Während die Mieter in Pulheim das homogene Wohnumfeld schätzen, stand beim Umbau und bei der Erweiterung der Aumühle in Oberursel bei Frankfurt am Main das Miteinander der Generationen im Vordergrund. Die Eigentümer ließen auf dem großen Grundstück, das von baumbestandenen Gärten und alten Villen umgeben ist, elf barrierefreie Wohnungen und acht große Familienwohnungen realisieren (Ursprungsmiete durchschnittlich 13,10 Euro pro Quadratmeter).

Eng in die Planung eingebunden waren die Mitglieder des ortsansässigen Vereins Wohntraum e. V., die Interesse an den Seniorenwohnungen bekundeten. Mit der Fertigstellung des Projekts Anfang 2020 sind in alle ältere Menschen eingezogen, was zeigt, dass es den Beteiligten gelungen ist, ihre Bedürfnisse einzubringen.

Von der Fabrik zum Mehrgenerationenhaus

Entstanden sind die neuen Wohnungen an einem geschichtsträchtigen Ort: Die Anfänge der Aumühle reichen bis ins 16. Jahrhundert zurück. Während in der ersten Zeit Getreide gemahlen wurde, war das Gelände später Sitz eines leder- und dann eines kunststoffverarbeitenden Unternehmens. Bis in die 1960er-Jahre hinein wurde die Mühle in mehreren Bauabschnitten erweitert und entwickelte sich dadurch zu einem großen Gebäudekomplex, der sich deutlich von seiner Umgebung abhob.

Mit dem Umbau und der Erweiterung ist es nun gelungen, den Großteil der Bestandsbauten, die seit 2015 leer standen, zu erhalten und sie gleichzeitig in die Wohngegend einzupassen. Einen maroden Fachwerkbau von 1904 und ein Bürogebäude von 1957, dessen Tragwerk bereits im Ist-Zustand komplett ausgelastet war, ließ das Team der Büros Kupke und Lambeck Architekten sowie Urbanlogic abreißen.

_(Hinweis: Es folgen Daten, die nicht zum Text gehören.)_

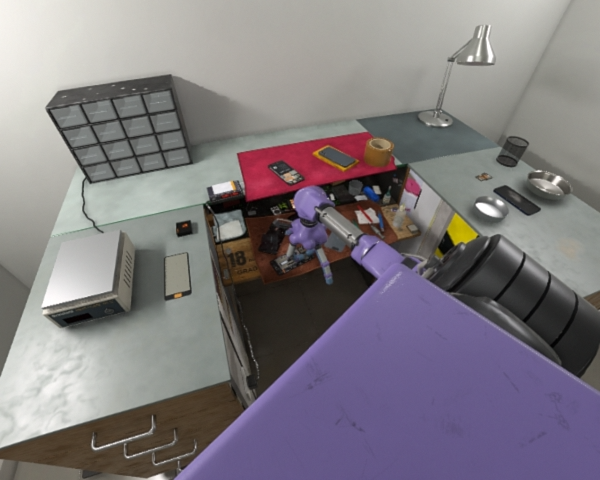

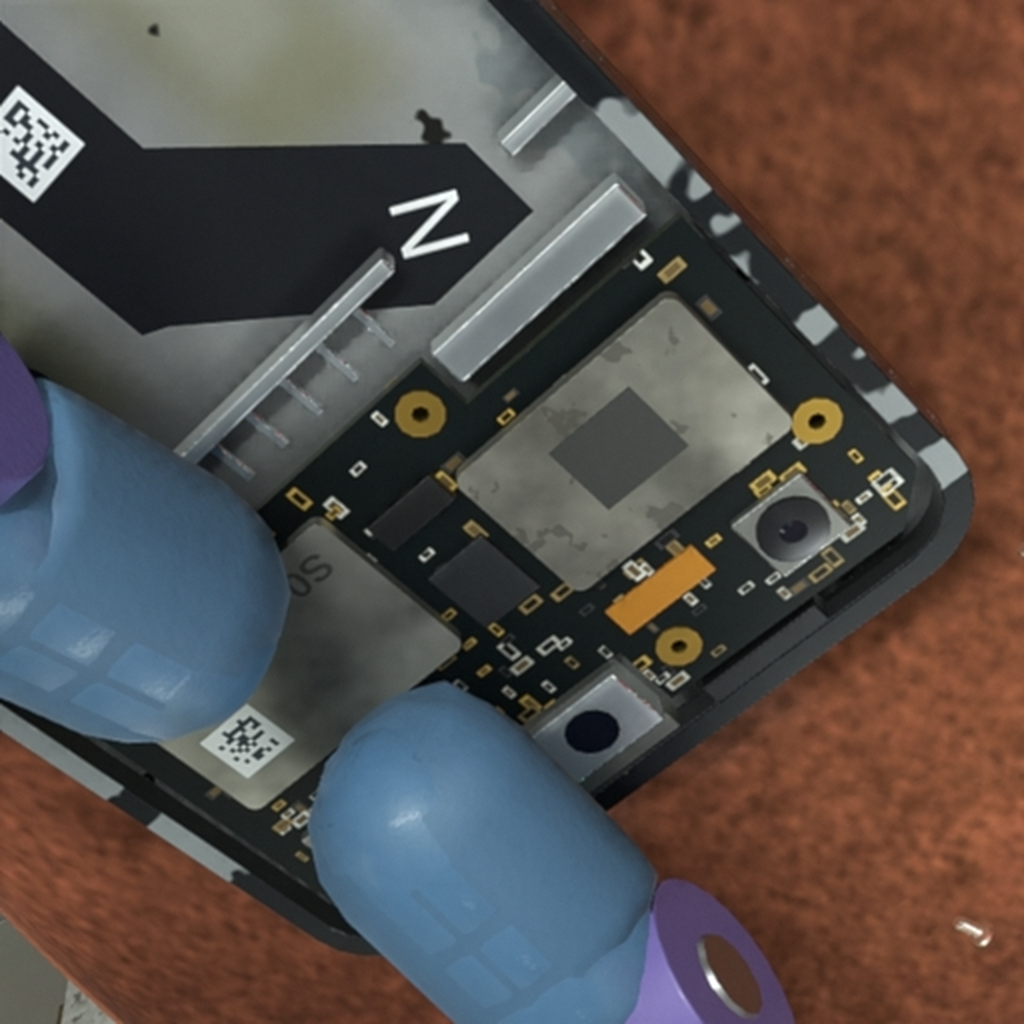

Seniorenwohnungen und Gemeinschaftsgarten

Ersetzt wurden sie durch einen schlichten, weiß verputzten Neubau, der die Kubatur einer vorhandenen Produktionshalle fortsetzt, beide zusammen nehmen die barrierefreien Wohnungen auf. Ein durchgehendes, neues Dachgeschoss in Holzständerbauweise verbindet Alt und Neu miteinander. Durch den Abriss wurde auch der bis dato verbaute Haupteingang zur Mühle wieder freigelegt.

Das dahinter liegende, großzügige Foyer dient nun als Zugang zum Treppenhaus der Seniorenwohnungen und zu den beiden Gemeinschaftsgärten. Diese ermöglichen Begegnungen, die über zufällige Treffen in den halböffentlichen Bereichen hinausgehen. Besonders ist die Integration des Mühlbachs: Vom Garten kommend, läuft das Wasser über einen Speier ins Gebäude, fällt an der Stelle des teilweise erhaltenen Mühlrads in die Tiefe und fließt im historisch überwölbten Mühlgraben weiter.

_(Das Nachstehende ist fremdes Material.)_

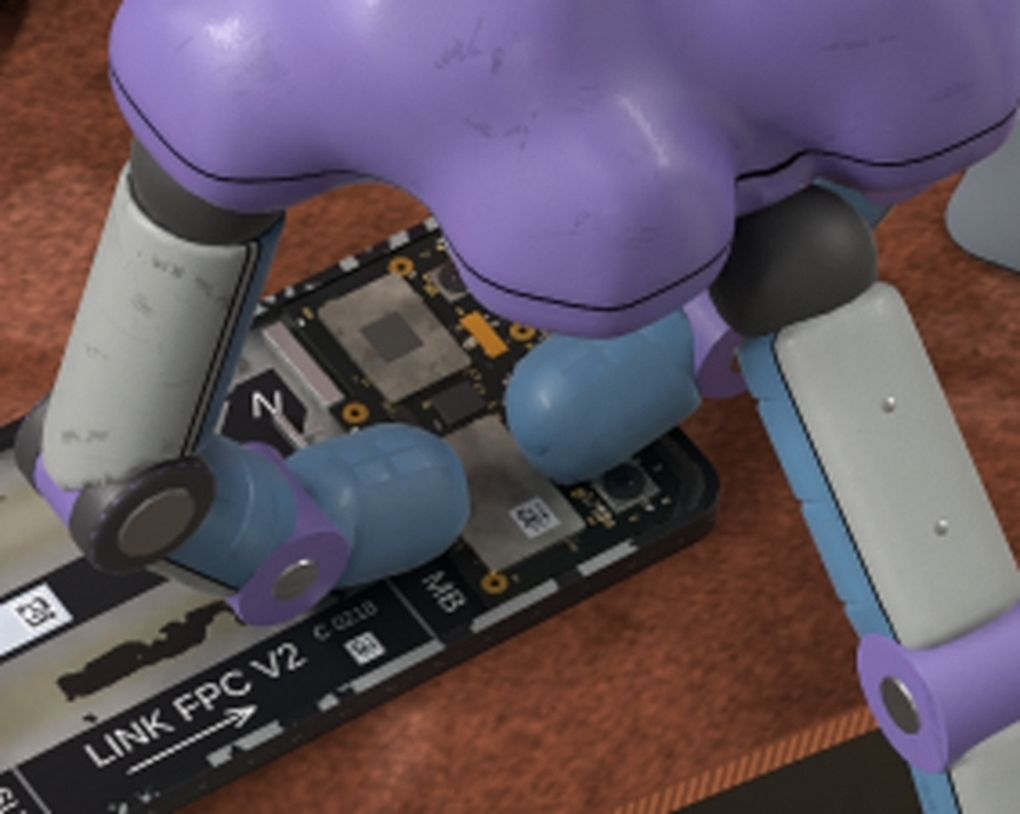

Familienwohnungen in Industriehalle

Die Familienwohnungen finden in einer zweiten Produktionshalle aus den 1960er-Jahren Platz, deren massive Träger und Stahlbetondecken sichtbar bleiben. Die Bezüge der Handläufe sind aus den noch vorhandenen Lederbeständen der ehemaligen Produktion gefertigt. Der wertschätzende Umgang mit dem Vorhandenen zeigt sich ferner darin, dass einige Holz-Glas-Elemente aus den abgerissenen Büros in die Wohnungen integriert wurden.

So verwandelten die Eigentümer mit ihrer sozialen Einstellung gemeinsam mit den Architekten ein Ensemble aus heruntergekommenen Industriebauten in einen lebenswerten Ort für Alt und Jung und investierten dafür 4,9 Millionen Euro netto (Kostengruppen 100, 300 und 400).

Was passiert im Pflegefall?

Für viele Menschen sind diese Wohnungen ein guter Ort, um ihren Lebensabend zu verbringen. Aufgrund der Barrierefreiheit und der Anbindung an eine Hausgemeinschaft sind sehr gute räumliche und soziale Voraussetzungen geschaffen. Das Einzige, was schwierig werden könnte, ist eine möglicherweise gewünschte Pflege in den eigenen vier Wänden. Hier ist es eine Herausforderung, in einer herkömmlich zugeschnittenen Wohnung die Privatsphäre aller zu wahren.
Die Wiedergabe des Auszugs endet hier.